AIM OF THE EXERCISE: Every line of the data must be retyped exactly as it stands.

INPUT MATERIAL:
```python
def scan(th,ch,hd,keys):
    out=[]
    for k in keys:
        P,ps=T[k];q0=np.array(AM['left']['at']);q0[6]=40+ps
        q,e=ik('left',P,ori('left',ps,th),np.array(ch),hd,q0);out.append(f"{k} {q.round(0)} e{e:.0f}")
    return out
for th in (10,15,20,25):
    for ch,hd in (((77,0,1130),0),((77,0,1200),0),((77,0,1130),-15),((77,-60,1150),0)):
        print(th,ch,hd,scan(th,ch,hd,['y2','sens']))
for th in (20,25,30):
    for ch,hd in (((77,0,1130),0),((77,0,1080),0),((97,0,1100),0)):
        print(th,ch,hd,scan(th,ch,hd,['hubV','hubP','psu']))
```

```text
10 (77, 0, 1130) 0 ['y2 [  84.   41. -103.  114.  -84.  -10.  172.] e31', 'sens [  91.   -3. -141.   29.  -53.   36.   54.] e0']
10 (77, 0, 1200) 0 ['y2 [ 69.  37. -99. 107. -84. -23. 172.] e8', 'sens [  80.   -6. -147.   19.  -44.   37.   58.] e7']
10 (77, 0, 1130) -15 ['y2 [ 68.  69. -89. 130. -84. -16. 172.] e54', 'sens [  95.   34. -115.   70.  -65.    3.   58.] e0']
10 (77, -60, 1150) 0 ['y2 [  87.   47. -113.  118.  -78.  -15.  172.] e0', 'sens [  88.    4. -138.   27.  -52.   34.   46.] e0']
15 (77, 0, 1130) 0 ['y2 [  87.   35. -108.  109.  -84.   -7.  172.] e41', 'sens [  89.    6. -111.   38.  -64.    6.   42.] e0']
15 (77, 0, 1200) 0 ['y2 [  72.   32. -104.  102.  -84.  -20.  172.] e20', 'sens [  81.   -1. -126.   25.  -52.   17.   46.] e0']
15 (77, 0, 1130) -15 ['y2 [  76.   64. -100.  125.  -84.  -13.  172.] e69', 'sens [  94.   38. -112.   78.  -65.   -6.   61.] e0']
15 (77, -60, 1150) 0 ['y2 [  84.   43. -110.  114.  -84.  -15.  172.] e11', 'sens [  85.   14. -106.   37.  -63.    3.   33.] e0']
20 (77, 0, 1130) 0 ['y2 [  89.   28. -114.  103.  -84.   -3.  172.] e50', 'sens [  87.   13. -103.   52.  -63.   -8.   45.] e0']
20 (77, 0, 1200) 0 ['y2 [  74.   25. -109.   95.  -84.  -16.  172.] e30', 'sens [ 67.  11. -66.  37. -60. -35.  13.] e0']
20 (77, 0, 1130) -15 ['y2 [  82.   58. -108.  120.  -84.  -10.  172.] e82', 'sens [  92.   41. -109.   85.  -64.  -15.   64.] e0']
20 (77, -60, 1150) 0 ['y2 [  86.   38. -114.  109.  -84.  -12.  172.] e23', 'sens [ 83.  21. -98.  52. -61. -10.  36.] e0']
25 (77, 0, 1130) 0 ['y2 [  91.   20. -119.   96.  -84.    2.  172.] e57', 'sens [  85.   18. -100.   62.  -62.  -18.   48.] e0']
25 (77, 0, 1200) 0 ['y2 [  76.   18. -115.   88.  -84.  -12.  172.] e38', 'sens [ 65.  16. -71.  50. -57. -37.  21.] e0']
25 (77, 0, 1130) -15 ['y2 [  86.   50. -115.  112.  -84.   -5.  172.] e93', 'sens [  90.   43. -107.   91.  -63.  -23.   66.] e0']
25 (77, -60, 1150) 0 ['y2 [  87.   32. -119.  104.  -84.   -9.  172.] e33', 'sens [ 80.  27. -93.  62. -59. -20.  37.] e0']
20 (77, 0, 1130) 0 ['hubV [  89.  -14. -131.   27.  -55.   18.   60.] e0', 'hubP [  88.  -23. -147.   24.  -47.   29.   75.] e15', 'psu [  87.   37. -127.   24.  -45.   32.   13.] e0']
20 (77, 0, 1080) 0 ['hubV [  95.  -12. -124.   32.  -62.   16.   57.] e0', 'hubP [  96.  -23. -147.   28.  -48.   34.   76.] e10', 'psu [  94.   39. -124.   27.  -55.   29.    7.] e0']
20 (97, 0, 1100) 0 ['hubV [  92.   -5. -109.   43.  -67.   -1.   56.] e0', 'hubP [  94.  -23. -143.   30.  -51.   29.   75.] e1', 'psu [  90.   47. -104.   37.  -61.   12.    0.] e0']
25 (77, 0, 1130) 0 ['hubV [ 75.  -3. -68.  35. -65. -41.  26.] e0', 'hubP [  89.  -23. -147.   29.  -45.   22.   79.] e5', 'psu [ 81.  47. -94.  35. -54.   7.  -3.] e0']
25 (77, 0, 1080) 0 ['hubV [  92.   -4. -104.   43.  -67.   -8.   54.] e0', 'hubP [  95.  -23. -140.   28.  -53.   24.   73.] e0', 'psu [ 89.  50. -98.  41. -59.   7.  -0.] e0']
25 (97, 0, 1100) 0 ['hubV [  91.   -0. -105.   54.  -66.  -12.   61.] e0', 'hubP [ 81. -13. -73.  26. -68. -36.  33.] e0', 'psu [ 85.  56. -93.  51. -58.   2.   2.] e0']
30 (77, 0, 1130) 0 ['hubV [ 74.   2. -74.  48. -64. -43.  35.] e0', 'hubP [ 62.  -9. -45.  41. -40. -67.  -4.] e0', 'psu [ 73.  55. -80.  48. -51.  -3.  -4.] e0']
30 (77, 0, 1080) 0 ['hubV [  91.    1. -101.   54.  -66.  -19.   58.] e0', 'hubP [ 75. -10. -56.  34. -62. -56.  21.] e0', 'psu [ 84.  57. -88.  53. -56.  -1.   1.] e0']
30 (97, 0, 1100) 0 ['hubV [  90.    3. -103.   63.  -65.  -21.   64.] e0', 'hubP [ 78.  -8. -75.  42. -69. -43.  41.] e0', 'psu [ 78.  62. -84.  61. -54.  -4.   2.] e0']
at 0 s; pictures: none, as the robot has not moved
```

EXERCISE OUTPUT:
```python
def scan(th,ch,hd,keys):
    out=[]
    for k in keys:
        P,ps=T[k];q0=np.array(AM['left']['at']);q0[6]=40+ps
        q,e=ik('left',P,ori('left',ps,th),np.array(ch),hd,q0);out.append(f"{k} {q.round(0)} e{e:.0f}")
    return out
for th in (10,15,20,25):
    for ch,hd in (((77,0,1130),0),((77,0,1200),0),((77,0,1130),-15),((77,-60,1150),0)):
        print(th,ch,hd,scan(th,ch,hd,['y2','sens']))
for th in (20,25,30):
    for ch,hd in (((77,0,1130),0),((77,0,1080),0),((97,0,1100),0)):
        print(th,ch,hd,scan(th,ch,hd,['hubV','hubP','psu']))
```

```text
10 (77, 0, 1130) 0 ['y2 [  84.   41. -103.  114.  -84.  -10.  172.] e31', 'sens [  91.   -3. -141.   29.  -53.   36.   54.] e0']
10 (77, 0, 1200) 0 ['y2 [ 69.  37. -99. 107. -84. -23. 172.] e8', 'sens [  80.   -6. -147.   19.  -44.   37.   58.] e7']
10 (77, 0, 1130) -15 ['y2 [ 68.  69. -89. 130. -84. -16. 172.] e54', 'sens [  95.   34. -115.   70.  -65.    3.   58.] e0']
10 (77, -60, 1150) 0 ['y2 [  87.   47. -113.  118.  -78.  -15.  172.] e0', 'sens [  88.    4. -138.   27.  -52.   34.   46.] e0']
15 (77, 0, 1130) 0 ['y2 [  87.   35. -108.  109.  -84.   -7.  172.] e41', 'sens [  89.    6. -111.   38.  -64.    6.   42.] e0']
15 (77, 0, 1200) 0 ['y2 [  72.   32. -104.  102.  -84.  -20.  172.] e20', 'sens [  81.   -1. -126.   25.  -52.   17.   46.] e0']
15 (77, 0, 1130) -15 ['y2 [  76.   64. -100.  125.  -84.  -13.  172.] e69', 'sens [  94.   38. -112.   78.  -65.   -6.   61.] e0']
15 (77, -60, 1150) 0 ['y2 [  84.   43. -110.  114.  -84.  -15.  172.] e11', 'sens [  85.   14. -106.   37.  -63.    3.   33.] e0']
20 (77, 0, 1130) 0 ['y2 [  89.   28. -114.  103.  -84.   -3.  172.] e50', 'sens [  87.   13. -103.   52.  -63.   -8.   45.] e0']
20 (77, 0, 1200) 0 ['y2 [  74.   25. -109.   95.  -84.  -16.  172.] e30', 'sens [ 67.  11. -66.  37. -60. -35.  13.] e0']
20 (77, 0, 1130) -15 ['y2 [  82.   58. -108.  120.  -84.  -10.  172.] e82', 'sens [  92.   41. -109.   85.  -64.  -15.   64.] e0']
20 (77, -60, 1150) 0 ['y2 [  86.   38. -114.  109.  -84.  -12.  172.] e23', 'sens [ 83.  21. -98.  52. -61. -10.  36.] e0']
25 (77, 0, 1130) 0 ['y2 [  91.   20. -119.   96.  -84.    2.  172.] e57', 'sens [  85.   18. -100.   62.  -62.  -18.   48.] e0']
25 (77, 0, 1200) 0 ['y2 [  76.   18. -115.   88.  -84.  -12.  172.] e38', 'sens [ 65.  16. -71.  50. -57. -37.  21.] e0']
25 (77, 0, 1130) -15 ['y2 [  86.   50. -115.  112.  -84.   -5.  172.] e93', 'sens [  90.   43. -107.   91.  -63.  -23.   66.] e0']
25 (77, -60, 1150) 0 ['y2 [  87.   32. -119.  104.  -84.   -9.  172.] e33', 'sens [ 80.  27. -93.  62. -59. -20.  37.] e0']
20 (77, 0, 1130) 0 ['hubV [  89.  -14. -131.   27.  -55.   18.   60.] e0', 'hubP [  88.  -23. -147.   24.  -47.   29.   75.] e15', 'psu [  87.   37. -127.   24.  -45.   32.   13.] e0']
20 (77, 0, 1080) 0 ['hubV [  95.  -12. -124.   32.  -62.   16.   57.] e0', 'hubP [  96.  -23. -147.   28.  -48.   34.   76.] e10', 'psu [  94.   39. -124.   27.  -55.   29.    7.] e0']
20 (97, 0, 1100) 0 ['hubV [  92.   -5. -109.   43.  -67.   -1.   56.] e0', 'hubP [  94.  -23. -143.   30.  -51.   29.   75.] e1', 'psu [  90.   47. -104.   37.  -61.   12.    0.] e0']
25 (77, 0, 1130) 0 ['hubV [ 75.  -3. -68.  35. -65. -41.  26.] e0', 'hubP [  89.  -23. -147.   29.  -45.   22.   79.] e5', 'psu [ 81.  47. -94.  35. -54.   7.  -3.] e0']
25 (77, 0, 1080) 0 ['hubV [  92.   -4. -104.   43.  -67.   -8.   54.] e0', 'hubP [  95.  -23. -140.   28.  -53.   24.   73.] e0', 'psu [ 89.  50. -98.  41. -59.   7.  -0.] e0']
25 (97, 0, 1100) 0 ['hubV [  91.   -0. -105.   54.  -66.  -12.   61.] e0', 'hubP [ 81. -13. -73.  26. -68. -36.  33.] e0', 'psu [ 85.  56. -93.  51. -58.   2.   2.] e0']
30 (77, 0, 1130) 0 ['hubV [ 74.   2. -74.  48. -64. -43.  35.] e0', 'hubP [ 62.  -9. -45.  41. -40. -67.  -4.] e0', 'psu [ 73.  55. -80.  48. -51.  -3.  -4.] e0']
30 (77, 0, 1080) 0 ['hubV [  91.    1. -101.   54.  -66.  -19.   58.] e0', 'hubP [ 75. -10. -56.  34. -62. -56.  21.] e0', 'psu [ 84.  57. -88.  53. -56.  -1.   1.] e0']
30 (97, 0, 1100) 0 ['hubV [  90.    3. -103.   63.  -65.  -21.   64.] e0', 'hubP [ 78.  -8. -75.  42. -69. -43.  41.] e0', 'psu [ 78.  62. -84.  61. -54.  -4.   2.] e0']
at 0 s; pictures: none, as the robot has not moved
```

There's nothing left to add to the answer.